Introducing the Team: Nomagugu “Gugu” Mpembe

guguNomagugu “Gugu” Mpembe: Parenting Programmes Coordinator
 
 
What is a “typical” working day for you? A lot of organising and scheduling and calling and setting up meetings and groups, awareness and trainings. And then the actual work in the community.
 
What has been a memorable moment in your work in the past month? It’s been with the Play Mat* refresher process. We started the process in order to increase play and learning in the home, but it’s been very significant for me to realise that the impact has gone beyond play in the home, to be able to impact emotional and physical stuff that is happening in homes. I don’t think I was expecting cases of abuse and physical punishment of children (to come to light). I think it shows how powerful play is, through play, children are expressing more. Children are talking about what’s happening to them in a space where before, they wouldn’t have gotten the chance to. They’re trusting their caregivers in that environment to be able to help them, it just shows the type of relationships the facilitators are building with the caregivers and then the relationships that caregivers are building with their children.
 
What are challenges you have to contend with in your role?
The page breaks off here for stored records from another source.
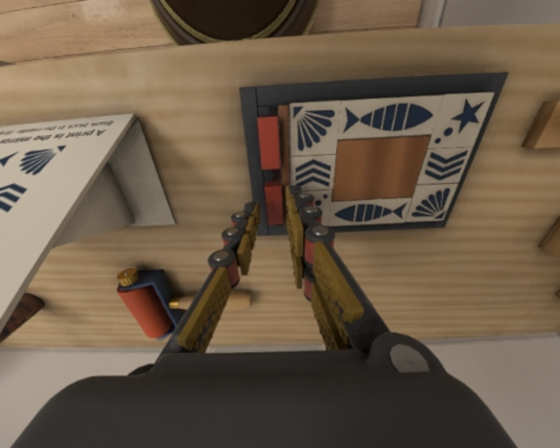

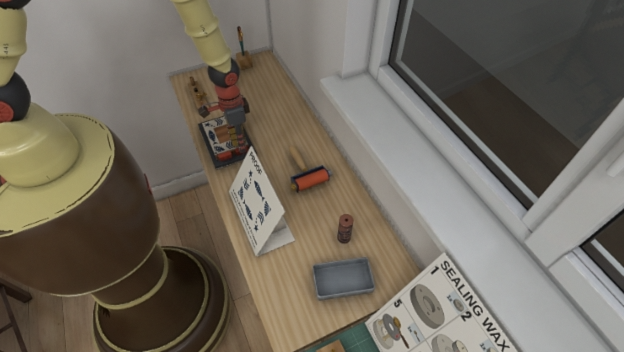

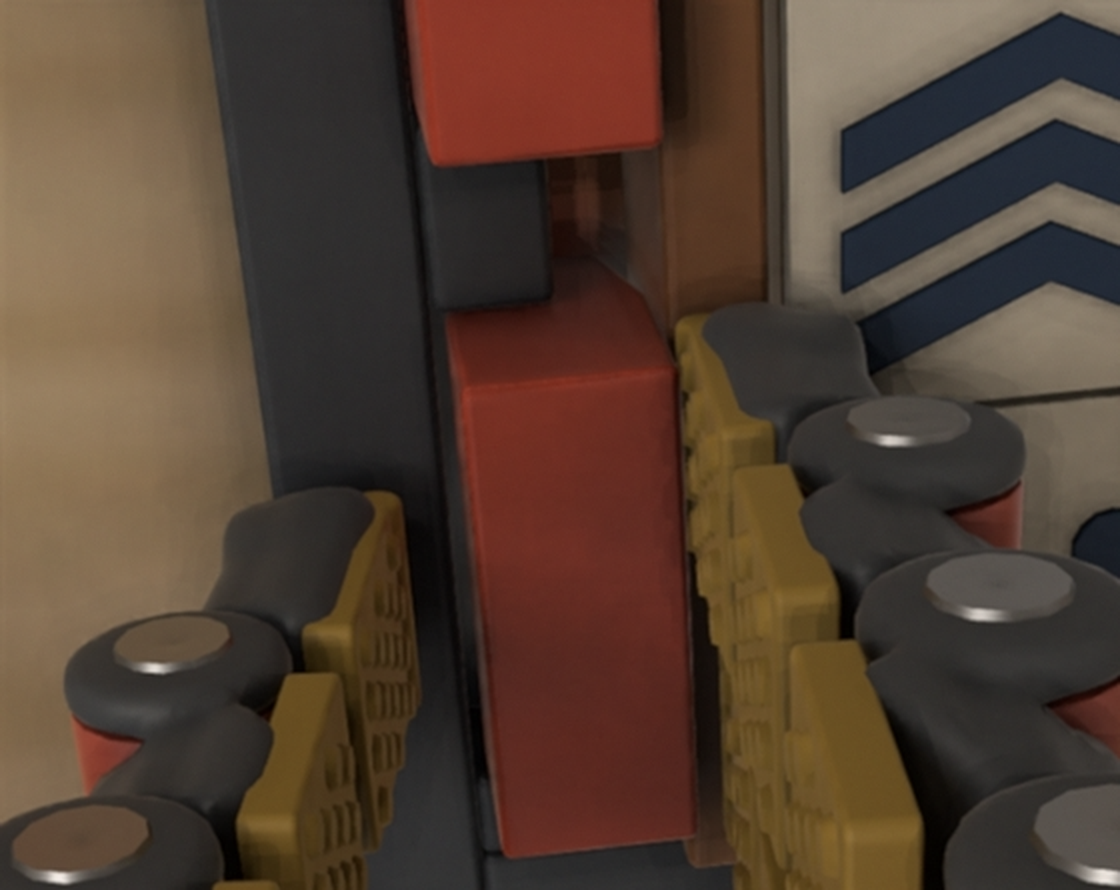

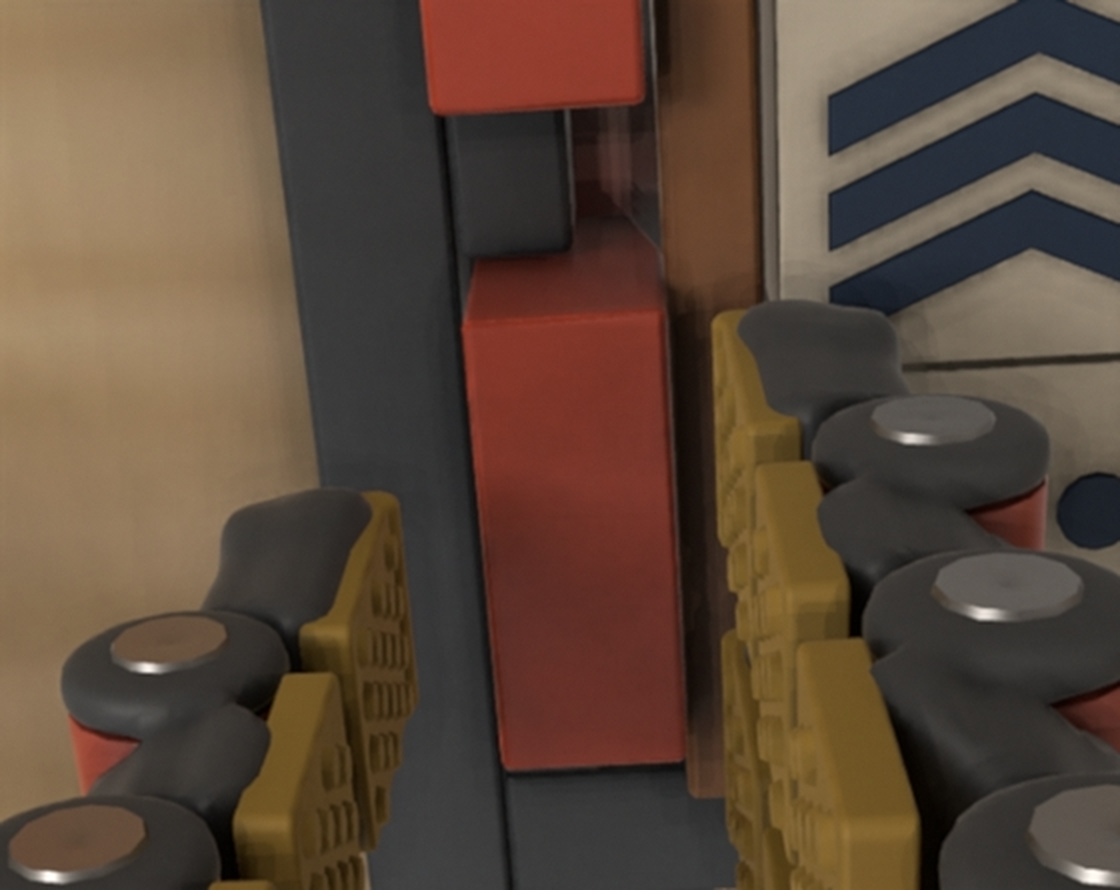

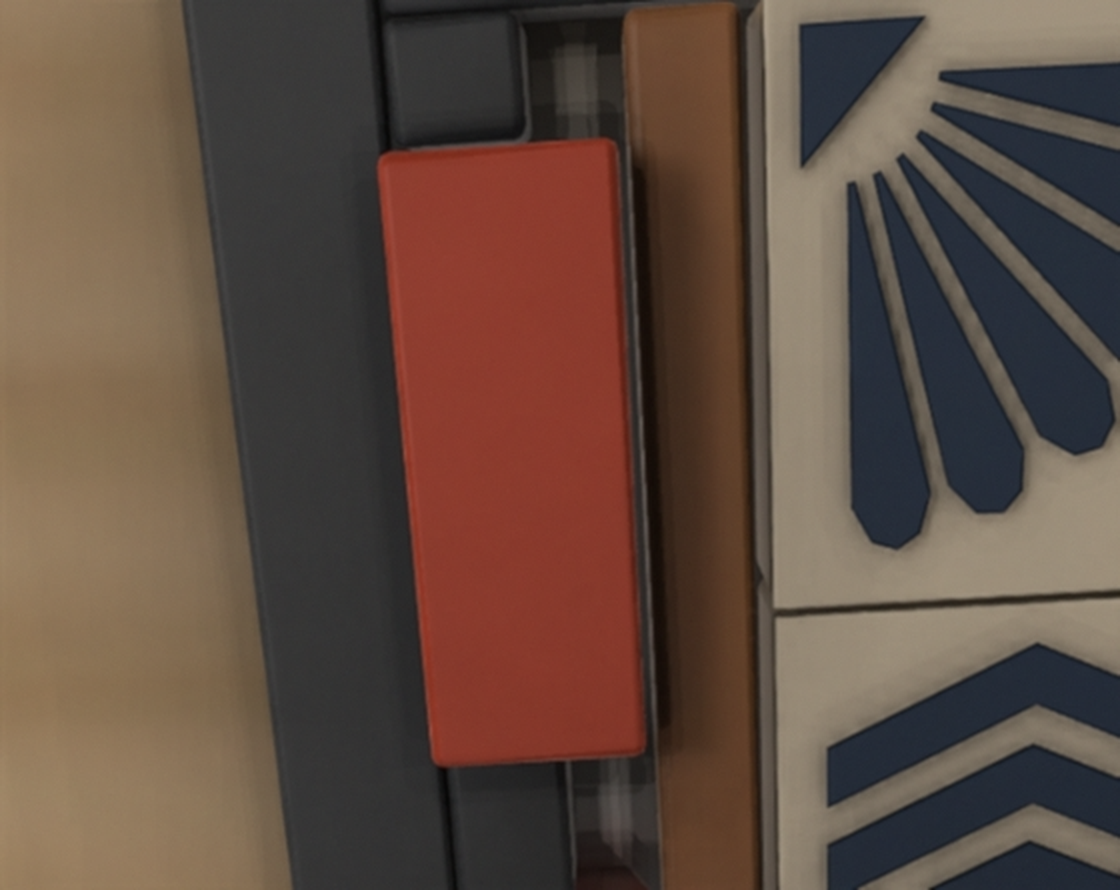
There is a challenge in the community of people’s participation, and of keeping the momentum of our work going in the community. We put a lot of work in and put in so much effort into building relationships, to providing training, and at the end of the day, the responses can be much lower than what you expected them to be. I understand that there’s a lot that people are preoccupied with, there are a lot of challenges that they’re facing, and it also just reflects how difficult life is for everybody.
 
Another challenge is sometimes you expect a lot from yourself, you think you’re not doing enough.
 
It’s challenging to work with people’s emotions. Every day you need to be present and find a way to let the stories that come up affect you. It feels like you’ve got to be a bit of a Superwoman, wake up every day to take it all in again.
 
Sometimes it’s hard to live with people’s stories. You realise that you might be more privileged in certain ways than others, how you balance that can be challenging at times.
 
What motivated you to go into community/youth work? I don’t know! Lots of people wouldn’t have expected me to be in this work, as an extremely introverted person. But this is starting to change. I am an introverted extrovert now! At the same time, I don’t see myself doing anything else but community work. I’m an introvert but I’m very different when I work with people. They bring out a different side of me.
 
I manage by “switching off” when I go home. I don’t want to talk, I want to be alone in my own space. I’m a personal space person, I’m a hibernator. It just clicks in after work. I like it like that, it works for me. This is what re-energizers me.
 
What keeps you going? Breaks. I enjoy time out. Going on holiday refreshes my mind and gets me ready to get back into the work again. Not dwelling on a lot of stuff that comes as a part of my work, and just accepting that it’s not mine. I’m just a tool. Which is hard sometimes, but I’m always trying to find that balance of “this is not mine”.
 
What three words describe you when you’re not at work? Hibernator, couch potato, social time (Play!) with friends.
 
*For further details about our Play Mat process please have a look at our Website www.dlalanathi.org.za under the tab ‘Our Programmes’ and ‘Research and Development’.
 
gugu1
 
Gugu, second from left, in planning with the team over a ME Power weekend.